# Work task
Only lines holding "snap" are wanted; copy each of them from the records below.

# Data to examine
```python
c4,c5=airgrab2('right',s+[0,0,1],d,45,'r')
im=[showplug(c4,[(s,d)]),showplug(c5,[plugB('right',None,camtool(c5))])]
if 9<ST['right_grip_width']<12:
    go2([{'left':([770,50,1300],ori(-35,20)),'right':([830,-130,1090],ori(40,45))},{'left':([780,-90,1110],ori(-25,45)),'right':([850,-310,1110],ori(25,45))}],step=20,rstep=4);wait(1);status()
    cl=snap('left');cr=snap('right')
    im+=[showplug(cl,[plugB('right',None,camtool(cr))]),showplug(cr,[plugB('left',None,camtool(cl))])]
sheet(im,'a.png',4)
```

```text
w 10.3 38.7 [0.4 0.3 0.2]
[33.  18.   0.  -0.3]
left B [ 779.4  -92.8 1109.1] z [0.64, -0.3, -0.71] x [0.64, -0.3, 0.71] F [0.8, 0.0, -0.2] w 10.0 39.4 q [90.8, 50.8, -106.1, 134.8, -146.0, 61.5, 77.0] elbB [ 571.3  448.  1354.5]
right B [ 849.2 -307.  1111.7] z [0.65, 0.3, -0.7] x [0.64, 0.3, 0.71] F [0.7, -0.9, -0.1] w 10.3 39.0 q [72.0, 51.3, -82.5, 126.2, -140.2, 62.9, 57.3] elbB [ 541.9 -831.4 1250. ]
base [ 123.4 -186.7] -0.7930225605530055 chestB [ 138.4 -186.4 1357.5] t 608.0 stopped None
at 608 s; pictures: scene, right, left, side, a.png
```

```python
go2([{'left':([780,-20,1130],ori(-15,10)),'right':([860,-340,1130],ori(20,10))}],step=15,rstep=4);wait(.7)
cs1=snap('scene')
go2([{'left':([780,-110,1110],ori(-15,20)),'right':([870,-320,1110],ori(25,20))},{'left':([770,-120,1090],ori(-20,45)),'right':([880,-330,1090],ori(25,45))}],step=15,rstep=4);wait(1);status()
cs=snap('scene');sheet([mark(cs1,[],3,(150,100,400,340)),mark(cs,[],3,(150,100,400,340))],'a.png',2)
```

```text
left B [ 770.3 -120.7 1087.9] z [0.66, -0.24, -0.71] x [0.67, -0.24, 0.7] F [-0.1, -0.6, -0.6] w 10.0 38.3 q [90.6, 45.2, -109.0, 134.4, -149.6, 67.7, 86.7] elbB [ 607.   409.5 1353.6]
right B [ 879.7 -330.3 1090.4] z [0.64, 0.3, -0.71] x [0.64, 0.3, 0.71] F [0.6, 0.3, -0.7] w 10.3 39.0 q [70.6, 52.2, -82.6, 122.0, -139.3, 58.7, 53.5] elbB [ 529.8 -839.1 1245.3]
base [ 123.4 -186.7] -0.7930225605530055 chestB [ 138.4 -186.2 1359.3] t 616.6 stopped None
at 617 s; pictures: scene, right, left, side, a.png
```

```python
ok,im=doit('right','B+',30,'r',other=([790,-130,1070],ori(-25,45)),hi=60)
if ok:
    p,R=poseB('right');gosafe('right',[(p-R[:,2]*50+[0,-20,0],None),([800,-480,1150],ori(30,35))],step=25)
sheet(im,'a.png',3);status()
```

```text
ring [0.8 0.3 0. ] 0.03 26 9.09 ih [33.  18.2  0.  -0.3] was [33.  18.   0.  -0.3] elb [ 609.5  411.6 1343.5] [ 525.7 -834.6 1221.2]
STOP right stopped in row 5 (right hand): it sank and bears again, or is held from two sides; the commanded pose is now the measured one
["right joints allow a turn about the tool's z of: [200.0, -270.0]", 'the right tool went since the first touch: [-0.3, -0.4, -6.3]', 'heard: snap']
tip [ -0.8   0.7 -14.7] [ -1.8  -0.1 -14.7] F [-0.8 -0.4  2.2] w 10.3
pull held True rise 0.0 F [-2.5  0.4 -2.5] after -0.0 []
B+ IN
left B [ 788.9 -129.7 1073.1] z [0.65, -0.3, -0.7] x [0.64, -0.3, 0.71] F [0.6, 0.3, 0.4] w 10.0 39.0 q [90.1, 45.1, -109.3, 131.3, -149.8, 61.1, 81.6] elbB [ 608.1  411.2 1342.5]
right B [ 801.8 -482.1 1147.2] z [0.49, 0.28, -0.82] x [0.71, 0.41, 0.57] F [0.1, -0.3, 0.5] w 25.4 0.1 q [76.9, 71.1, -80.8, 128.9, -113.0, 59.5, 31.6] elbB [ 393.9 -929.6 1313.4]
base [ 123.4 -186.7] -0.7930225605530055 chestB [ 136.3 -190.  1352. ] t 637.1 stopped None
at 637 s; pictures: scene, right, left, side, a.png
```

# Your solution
    cl=snap('left');cr=snap('right')
cs1=snap('scene')
cs=snap('scene');sheet([mark(cs1,[],3,(150,100,400,340)),mark(cs,[],3,(150,100,400,340))],'a.png',2)
["right joints allow a turn about the tool's z of: [200.0, -270.0]", 'the right tool went since the first touch: [-0.3, -0.4, -6.3]', 'heard: snap']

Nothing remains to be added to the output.